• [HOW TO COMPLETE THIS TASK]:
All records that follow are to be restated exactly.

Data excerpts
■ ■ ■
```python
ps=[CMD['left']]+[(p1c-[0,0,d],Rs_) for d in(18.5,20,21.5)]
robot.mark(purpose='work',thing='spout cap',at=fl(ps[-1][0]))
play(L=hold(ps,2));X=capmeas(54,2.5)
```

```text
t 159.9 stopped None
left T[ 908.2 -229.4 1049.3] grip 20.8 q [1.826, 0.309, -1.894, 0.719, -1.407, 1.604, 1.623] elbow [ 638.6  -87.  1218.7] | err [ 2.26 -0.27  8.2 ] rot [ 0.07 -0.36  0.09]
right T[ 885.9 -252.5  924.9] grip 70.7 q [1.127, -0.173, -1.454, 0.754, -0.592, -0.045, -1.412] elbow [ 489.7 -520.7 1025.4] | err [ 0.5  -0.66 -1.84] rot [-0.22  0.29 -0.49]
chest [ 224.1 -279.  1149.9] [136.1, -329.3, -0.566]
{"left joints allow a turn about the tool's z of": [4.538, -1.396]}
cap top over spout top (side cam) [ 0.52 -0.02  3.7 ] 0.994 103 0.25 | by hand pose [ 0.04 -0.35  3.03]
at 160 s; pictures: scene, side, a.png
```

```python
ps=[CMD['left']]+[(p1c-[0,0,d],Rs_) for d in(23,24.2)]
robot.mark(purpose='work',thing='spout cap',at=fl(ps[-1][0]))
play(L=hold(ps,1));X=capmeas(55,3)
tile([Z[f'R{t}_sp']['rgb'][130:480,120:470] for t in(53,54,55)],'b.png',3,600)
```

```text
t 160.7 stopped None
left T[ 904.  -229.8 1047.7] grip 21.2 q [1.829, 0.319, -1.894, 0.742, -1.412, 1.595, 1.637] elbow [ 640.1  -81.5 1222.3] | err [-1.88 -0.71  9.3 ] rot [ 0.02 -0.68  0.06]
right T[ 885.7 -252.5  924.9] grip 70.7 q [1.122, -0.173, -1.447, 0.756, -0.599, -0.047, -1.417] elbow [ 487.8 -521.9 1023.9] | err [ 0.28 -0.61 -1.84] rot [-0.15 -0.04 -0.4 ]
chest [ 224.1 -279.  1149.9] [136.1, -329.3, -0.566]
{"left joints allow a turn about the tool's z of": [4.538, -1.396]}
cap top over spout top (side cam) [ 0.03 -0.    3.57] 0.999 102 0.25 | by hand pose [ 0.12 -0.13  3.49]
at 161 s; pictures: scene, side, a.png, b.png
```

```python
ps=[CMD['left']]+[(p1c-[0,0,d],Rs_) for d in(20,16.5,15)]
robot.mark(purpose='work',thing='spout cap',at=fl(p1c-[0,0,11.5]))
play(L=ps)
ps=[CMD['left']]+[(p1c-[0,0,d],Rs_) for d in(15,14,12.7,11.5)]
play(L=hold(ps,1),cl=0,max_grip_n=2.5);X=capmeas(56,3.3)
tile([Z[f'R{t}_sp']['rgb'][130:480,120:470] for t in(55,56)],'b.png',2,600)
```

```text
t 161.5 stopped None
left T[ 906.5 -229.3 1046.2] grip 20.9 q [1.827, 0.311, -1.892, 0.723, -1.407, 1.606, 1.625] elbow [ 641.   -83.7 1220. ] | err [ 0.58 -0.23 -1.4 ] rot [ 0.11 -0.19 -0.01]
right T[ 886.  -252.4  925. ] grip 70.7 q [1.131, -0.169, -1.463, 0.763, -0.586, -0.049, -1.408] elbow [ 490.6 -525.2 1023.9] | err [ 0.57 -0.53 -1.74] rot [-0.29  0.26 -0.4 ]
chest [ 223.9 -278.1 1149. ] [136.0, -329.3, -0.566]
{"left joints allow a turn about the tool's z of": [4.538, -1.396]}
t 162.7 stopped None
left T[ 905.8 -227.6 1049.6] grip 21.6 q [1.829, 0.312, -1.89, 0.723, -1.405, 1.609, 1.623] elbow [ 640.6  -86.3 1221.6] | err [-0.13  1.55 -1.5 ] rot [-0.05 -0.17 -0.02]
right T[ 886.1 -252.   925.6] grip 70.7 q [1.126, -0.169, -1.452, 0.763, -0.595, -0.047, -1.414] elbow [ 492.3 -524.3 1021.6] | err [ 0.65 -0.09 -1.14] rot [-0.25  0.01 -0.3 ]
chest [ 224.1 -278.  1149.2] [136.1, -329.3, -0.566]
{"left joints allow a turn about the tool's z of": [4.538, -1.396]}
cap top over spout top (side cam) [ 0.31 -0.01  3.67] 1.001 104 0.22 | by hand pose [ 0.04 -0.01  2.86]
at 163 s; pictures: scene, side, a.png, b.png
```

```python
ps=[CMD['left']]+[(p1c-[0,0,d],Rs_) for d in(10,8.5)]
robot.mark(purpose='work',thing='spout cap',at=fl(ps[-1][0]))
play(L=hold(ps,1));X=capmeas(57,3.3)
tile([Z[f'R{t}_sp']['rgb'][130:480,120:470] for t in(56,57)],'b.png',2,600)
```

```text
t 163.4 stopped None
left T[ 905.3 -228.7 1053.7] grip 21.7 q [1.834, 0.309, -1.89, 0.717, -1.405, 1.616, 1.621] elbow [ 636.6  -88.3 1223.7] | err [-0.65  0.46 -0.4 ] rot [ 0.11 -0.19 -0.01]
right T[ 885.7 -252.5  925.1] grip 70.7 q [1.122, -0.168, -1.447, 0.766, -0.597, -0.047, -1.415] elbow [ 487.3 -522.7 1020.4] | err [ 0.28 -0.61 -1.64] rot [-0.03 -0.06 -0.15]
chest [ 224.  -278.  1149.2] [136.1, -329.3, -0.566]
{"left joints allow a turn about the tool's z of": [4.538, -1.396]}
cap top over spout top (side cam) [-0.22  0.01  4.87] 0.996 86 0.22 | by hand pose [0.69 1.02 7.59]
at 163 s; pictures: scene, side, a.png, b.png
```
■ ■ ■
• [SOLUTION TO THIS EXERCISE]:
```python
ps=[CMD['left']]+[(p1c-[0,0,d],Rs_) for d in(18.5,20,21.5)]
robot.mark(purpose='work',thing='spout cap',at=fl(ps[-1][0]))
play(L=hold(ps,2));X=capmeas(54,2.5)
```

```text
t 159.9 stopped None
left T[ 908.2 -229.4 1049.3] grip 20.8 q [1.826, 0.309, -1.894, 0.719, -1.407, 1.604, 1.623] elbow [ 638.6  -87.  1218.7] | err [ 2.26 -0.27  8.2 ] rot [ 0.07 -0.36  0.09]
right T[ 885.9 -252.5  924.9] grip 70.7 q [1.127, -0.173, -1.454, 0.754, -0.592, -0.045, -1.412] elbow [ 489.7 -520.7 1025.4] | err [ 0.5  -0.66 -1.84] rot [-0.22  0.29 -0.49]
chest [ 224.1 -279.  1149.9] [136.1, -329.3, -0.566]
{"left joints allow a turn about the tool's z of": [4.538, -1.396]}
cap top over spout top (side cam) [ 0.52 -0.02  3.7 ] 0.994 103 0.25 | by hand pose [ 0.04 -0.35  3.03]
at 160 s; pictures: scene, side, a.png
```

```python
ps=[CMD['left']]+[(p1c-[0,0,d],Rs_) for d in(23,24.2)]
robot.mark(purpose='work',thing='spout cap',at=fl(ps[-1][0]))
play(L=hold(ps,1));X=capmeas(55,3)
tile([Z[f'R{t}_sp']['rgb'][130:480,120:470] for t in(53,54,55)],'b.png',3,600)
```

```text
t 160.7 stopped None
left T[ 904.  -229.8 1047.7] grip 21.2 q [1.829, 0.319, -1.894, 0.742, -1.412, 1.595, 1.637] elbow [ 640.1  -81.5 1222.3] | err [-1.88 -0.71  9.3 ] rot [ 0.02 -0.68  0.06]
right T[ 885.7 -252.5  924.9] grip 70.7 q [1.122, -0.173, -1.447, 0.756, -0.599, -0.047, -1.417] elbow [ 487.8 -521.9 1023.9] | err [ 0.28 -0.61 -1.84] rot [-0.15 -0.04 -0.4 ]
chest [ 224.1 -279.  1149.9] [136.1, -329.3, -0.566]
{"left joints allow a turn about the tool's z of": [4.538, -1.396]}
cap top over spout top (side cam) [ 0.03 -0.    3.57] 0.999 102 0.25 | by hand pose [ 0.12 -0.13  3.49]
at 161 s; pictures: scene, side, a.png, b.png
```

```python
ps=[CMD['left']]+[(p1c-[0,0,d],Rs_) for d in(20,16.5,15)]
robot.mark(purpose='work',thing='spout cap',at=fl(p1c-[0,0,11.5]))
play(L=ps)
ps=[CMD['left']]+[(p1c-[0,0,d],Rs_) for d in(15,14,12.7,11.5)]
play(L=hold(ps,1),cl=0,max_grip_n=2.5);X=capmeas(56,3.3)
tile([Z[f'R{t}_sp']['rgb'][130:480,120:470] for t in(55,56)],'b.png',2,600)
```

```text
t 161.5 stopped None
left T[ 906.5 -229.3 1046.2] grip 20.9 q [1.827, 0.311, -1.892, 0.723, -1.407, 1.606, 1.625] elbow [ 641.   -83.7 1220. ] | err [ 0.58 -0.23 -1.4 ] rot [ 0.11 -0.19 -0.01]
right T[ 886.  -252.4  925. ] grip 70.7 q [1.131, -0.169, -1.463, 0.763, -0.586, -0.049, -1.408] elbow [ 490.6 -525.2 1023.9] | err [ 0.57 -0.53 -1.74] rot [-0.29  0.26 -0.4 ]
chest [ 223.9 -278.1 1149. ] [136.0, -329.3, -0.566]
{"left joints allow a turn about the tool's z of": [4.538, -1.396]}
t 162.7 stopped None
left T[ 905.8 -227.6 1049.6] grip 21.6 q [1.829, 0.312, -1.89, 0.723, -1.405, 1.609, 1.623] elbow [ 640.6  -86.3 1221.6] | err [-0.13  1.55 -1.5 ] rot [-0.05 -0.17 -0.02]
right T[ 886.1 -252.   925.6] grip 70.7 q [1.126, -0.169, -1.452, 0.763, -0.595, -0.047, -1.414] elbow [ 492.3 -524.3 1021.6] | err [ 0.65 -0.09 -1.14] rot [-0.25  0.01 -0.3 ]
chest [ 224.1 -278.  1149.2] [136.1, -329.3, -0.566]
{"left joints allow a turn about the tool's z of": [4.538, -1.396]}
cap top over spout top (side cam) [ 0.31 -0.01  3.67] 1.001 104 0.22 | by hand pose [ 0.04 -0.01  2.86]
at 163 s; pictures: scene, side, a.png, b.png
```

```python
ps=[CMD['left']]+[(p1c-[0,0,d],Rs_) for d in(10,8.5)]
robot.mark(purpose='work',thing='spout cap',at=fl(ps[-1][0]))
play(L=hold(ps,1));X=capmeas(57,3.3)
tile([Z[f'R{t}_sp']['rgb'][130:480,120:470] for t in(56,57)],'b.png',2,600)
```

```text
t 163.4 stopped None
left T[ 905.3 -228.7 1053.7] grip 21.7 q [1.834, 0.309, -1.89, 0.717, -1.405, 1.616, 1.621] elbow [ 636.6  -88.3 1223.7] | err [-0.65  0.46 -0.4 ] rot [ 0.11 -0.19 -0.01]
right T[ 885.7 -252.5  925.1] grip 70.7 q [1.122, -0.168, -1.447, 0.766, -0.597, -0.047, -1.415] elbow [ 487.3 -522.7 1020.4] | err [ 0.28 -0.61 -1.64] rot [-0.03 -0.06 -0.15]
chest [ 224.  -278.  1149.2] [136.1, -329.3, -0.566]
{"left joints allow a turn about the tool's z of": [4.538, -1.396]}
cap top over spout top (side cam) [-0.22  0.01  4.87] 0.996 86 0.22 | by hand pose [0.69 1.02 7.59]
at 163 s; pictures: scene, side, a.png, b.png
```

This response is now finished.